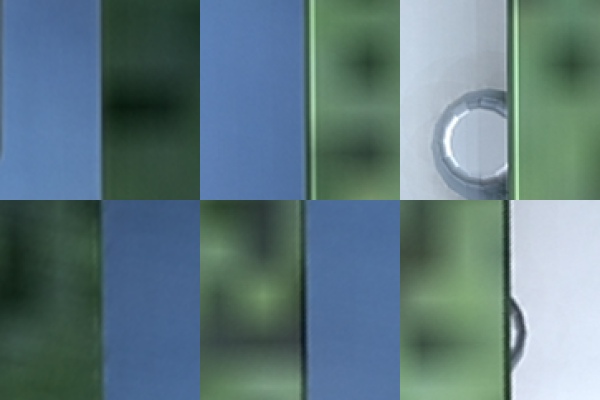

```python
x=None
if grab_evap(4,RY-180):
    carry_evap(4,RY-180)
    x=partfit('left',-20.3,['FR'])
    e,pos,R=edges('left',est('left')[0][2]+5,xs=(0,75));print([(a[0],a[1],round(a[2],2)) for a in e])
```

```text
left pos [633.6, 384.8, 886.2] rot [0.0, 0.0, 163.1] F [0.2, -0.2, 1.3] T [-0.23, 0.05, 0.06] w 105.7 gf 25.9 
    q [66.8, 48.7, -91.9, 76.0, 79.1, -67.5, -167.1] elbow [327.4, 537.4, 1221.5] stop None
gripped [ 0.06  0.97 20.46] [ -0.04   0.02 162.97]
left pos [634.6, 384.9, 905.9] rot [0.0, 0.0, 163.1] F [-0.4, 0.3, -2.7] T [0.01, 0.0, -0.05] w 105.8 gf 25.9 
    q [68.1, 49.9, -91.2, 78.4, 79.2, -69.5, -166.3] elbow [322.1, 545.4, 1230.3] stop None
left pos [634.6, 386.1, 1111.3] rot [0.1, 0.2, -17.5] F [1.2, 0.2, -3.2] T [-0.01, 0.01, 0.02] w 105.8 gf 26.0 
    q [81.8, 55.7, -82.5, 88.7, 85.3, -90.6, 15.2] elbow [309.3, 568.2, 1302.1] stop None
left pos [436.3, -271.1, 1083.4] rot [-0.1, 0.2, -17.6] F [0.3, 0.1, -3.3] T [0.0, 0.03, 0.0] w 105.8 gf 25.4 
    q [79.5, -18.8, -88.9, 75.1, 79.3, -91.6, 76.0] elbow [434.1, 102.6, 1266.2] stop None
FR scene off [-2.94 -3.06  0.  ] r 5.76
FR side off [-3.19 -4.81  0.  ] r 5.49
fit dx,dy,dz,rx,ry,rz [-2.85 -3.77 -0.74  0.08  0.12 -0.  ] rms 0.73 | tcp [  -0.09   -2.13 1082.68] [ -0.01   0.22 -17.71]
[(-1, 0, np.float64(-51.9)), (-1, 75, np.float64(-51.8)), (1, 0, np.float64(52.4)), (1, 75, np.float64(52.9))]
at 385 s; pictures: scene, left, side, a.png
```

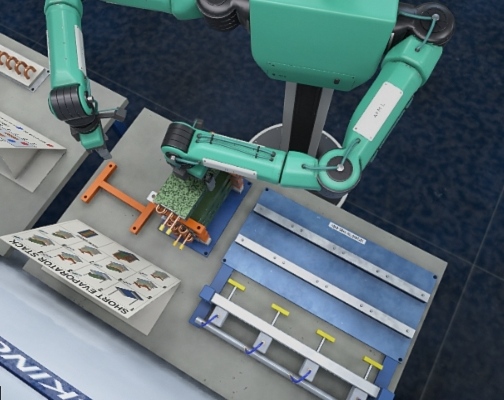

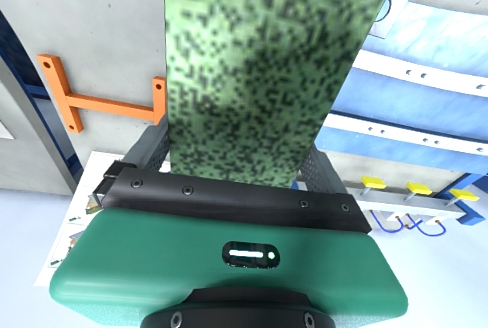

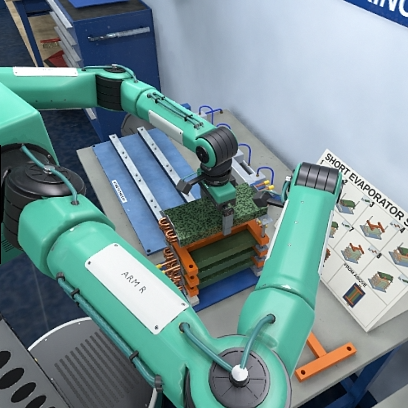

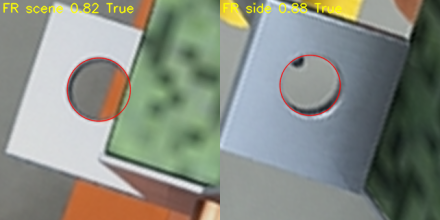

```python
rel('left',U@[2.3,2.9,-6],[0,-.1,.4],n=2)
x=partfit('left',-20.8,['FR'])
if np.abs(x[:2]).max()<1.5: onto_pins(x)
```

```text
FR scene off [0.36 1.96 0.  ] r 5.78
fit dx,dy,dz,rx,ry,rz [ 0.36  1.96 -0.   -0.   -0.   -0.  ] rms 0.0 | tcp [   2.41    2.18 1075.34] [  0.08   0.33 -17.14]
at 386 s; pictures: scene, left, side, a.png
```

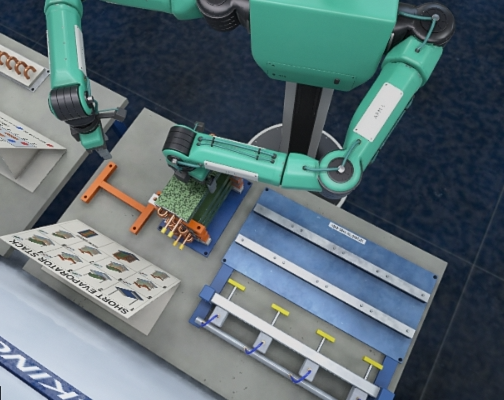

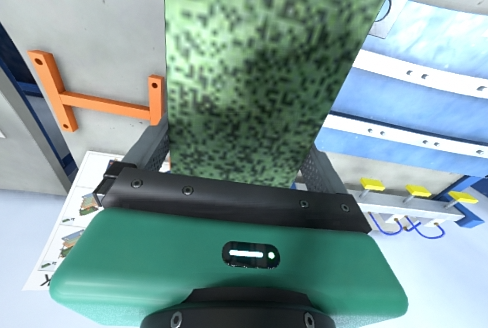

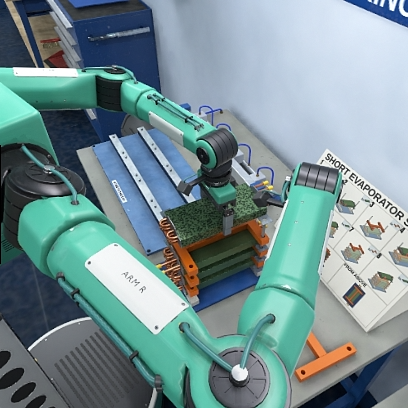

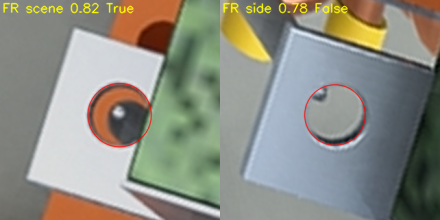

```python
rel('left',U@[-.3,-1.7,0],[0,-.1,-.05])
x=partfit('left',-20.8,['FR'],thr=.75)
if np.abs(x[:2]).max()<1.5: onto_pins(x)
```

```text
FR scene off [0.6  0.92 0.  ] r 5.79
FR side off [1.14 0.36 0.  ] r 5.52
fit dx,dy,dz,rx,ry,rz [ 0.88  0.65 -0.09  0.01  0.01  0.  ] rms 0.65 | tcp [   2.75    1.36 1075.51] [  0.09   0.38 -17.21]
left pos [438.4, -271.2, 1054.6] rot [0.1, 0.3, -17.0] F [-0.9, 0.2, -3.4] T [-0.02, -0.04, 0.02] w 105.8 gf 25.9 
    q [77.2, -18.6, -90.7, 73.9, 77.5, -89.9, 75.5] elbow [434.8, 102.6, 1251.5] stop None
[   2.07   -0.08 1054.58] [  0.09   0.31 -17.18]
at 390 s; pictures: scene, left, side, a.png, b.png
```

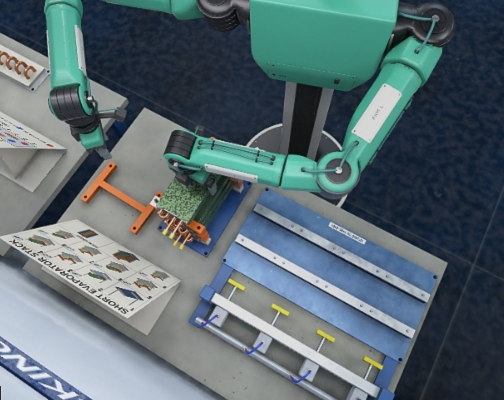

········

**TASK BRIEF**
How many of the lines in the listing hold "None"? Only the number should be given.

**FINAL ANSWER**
6